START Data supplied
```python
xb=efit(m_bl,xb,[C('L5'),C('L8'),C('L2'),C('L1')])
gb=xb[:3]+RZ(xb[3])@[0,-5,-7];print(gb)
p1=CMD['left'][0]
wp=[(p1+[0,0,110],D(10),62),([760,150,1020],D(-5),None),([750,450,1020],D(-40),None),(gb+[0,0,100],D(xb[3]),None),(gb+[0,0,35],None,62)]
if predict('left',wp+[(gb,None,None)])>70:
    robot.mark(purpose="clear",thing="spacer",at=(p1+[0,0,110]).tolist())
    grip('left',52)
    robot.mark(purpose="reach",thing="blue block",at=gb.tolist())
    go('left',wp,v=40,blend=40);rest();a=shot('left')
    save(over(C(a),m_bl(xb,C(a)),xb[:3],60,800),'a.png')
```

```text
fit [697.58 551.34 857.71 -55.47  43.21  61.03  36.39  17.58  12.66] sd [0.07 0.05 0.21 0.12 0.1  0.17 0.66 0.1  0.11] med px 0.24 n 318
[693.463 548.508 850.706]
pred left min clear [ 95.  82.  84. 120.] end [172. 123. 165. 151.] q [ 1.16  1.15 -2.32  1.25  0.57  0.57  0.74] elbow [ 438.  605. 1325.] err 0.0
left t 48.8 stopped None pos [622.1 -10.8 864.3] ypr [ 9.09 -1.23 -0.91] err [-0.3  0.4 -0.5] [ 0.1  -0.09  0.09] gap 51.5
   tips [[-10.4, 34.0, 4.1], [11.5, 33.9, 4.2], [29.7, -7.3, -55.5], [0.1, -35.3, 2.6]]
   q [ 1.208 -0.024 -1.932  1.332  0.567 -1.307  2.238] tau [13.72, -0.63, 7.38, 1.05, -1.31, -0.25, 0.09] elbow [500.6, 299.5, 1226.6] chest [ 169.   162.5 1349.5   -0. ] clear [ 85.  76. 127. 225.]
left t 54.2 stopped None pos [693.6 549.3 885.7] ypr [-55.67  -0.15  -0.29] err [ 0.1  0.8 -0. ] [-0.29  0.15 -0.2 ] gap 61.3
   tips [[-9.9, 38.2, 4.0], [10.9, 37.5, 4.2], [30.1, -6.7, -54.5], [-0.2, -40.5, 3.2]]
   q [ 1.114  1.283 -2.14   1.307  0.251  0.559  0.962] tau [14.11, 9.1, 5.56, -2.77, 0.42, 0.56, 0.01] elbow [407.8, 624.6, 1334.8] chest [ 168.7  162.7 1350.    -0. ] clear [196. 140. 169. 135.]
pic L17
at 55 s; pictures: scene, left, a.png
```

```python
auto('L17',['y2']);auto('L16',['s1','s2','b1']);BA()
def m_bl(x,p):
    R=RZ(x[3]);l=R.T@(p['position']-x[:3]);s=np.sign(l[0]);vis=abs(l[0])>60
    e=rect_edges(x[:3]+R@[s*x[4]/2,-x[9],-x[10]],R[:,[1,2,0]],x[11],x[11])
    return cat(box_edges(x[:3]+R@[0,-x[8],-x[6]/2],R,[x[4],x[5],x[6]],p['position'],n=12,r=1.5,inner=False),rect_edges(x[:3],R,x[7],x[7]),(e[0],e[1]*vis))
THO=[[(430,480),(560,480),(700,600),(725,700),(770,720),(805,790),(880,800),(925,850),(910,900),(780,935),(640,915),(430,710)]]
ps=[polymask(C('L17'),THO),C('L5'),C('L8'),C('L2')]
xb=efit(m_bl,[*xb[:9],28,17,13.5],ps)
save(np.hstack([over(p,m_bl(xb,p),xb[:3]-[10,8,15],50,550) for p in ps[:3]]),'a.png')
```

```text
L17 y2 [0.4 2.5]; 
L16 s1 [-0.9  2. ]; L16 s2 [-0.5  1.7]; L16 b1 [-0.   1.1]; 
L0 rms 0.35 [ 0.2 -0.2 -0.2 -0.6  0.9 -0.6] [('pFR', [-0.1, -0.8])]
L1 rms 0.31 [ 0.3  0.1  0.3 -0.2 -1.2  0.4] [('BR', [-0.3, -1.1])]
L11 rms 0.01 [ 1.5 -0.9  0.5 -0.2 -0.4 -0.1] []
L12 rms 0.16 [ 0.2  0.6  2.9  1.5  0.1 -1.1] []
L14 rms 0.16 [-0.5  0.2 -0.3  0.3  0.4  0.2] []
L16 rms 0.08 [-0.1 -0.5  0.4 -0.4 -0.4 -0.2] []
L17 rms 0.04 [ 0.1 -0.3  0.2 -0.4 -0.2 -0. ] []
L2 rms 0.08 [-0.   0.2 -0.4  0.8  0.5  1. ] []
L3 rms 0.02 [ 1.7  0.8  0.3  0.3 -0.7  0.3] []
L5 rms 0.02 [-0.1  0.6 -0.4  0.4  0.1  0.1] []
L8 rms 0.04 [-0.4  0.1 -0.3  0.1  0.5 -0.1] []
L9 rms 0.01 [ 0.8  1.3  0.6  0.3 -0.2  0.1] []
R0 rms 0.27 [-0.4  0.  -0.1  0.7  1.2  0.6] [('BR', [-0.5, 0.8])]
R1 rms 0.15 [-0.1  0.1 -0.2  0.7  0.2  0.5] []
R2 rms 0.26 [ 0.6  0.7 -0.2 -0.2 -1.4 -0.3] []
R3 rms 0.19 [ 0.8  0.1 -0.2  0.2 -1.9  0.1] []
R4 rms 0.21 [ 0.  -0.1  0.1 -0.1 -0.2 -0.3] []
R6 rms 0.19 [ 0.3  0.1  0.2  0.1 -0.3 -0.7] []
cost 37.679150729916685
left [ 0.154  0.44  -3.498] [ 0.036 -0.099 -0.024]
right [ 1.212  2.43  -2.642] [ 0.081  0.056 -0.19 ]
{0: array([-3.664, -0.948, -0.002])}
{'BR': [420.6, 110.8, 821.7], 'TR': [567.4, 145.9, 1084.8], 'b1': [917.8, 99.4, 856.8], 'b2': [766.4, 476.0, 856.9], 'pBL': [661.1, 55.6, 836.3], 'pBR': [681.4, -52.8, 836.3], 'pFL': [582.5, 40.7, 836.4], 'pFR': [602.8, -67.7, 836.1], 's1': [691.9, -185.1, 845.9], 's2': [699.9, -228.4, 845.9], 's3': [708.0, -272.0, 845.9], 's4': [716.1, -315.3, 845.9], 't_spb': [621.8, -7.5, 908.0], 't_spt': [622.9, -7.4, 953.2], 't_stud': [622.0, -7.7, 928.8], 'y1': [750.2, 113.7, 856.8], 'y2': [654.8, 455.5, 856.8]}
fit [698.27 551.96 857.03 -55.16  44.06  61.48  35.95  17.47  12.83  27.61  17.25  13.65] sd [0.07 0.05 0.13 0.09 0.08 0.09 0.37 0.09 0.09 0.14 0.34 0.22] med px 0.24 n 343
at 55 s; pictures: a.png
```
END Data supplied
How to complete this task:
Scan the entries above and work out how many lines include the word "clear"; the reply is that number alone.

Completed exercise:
4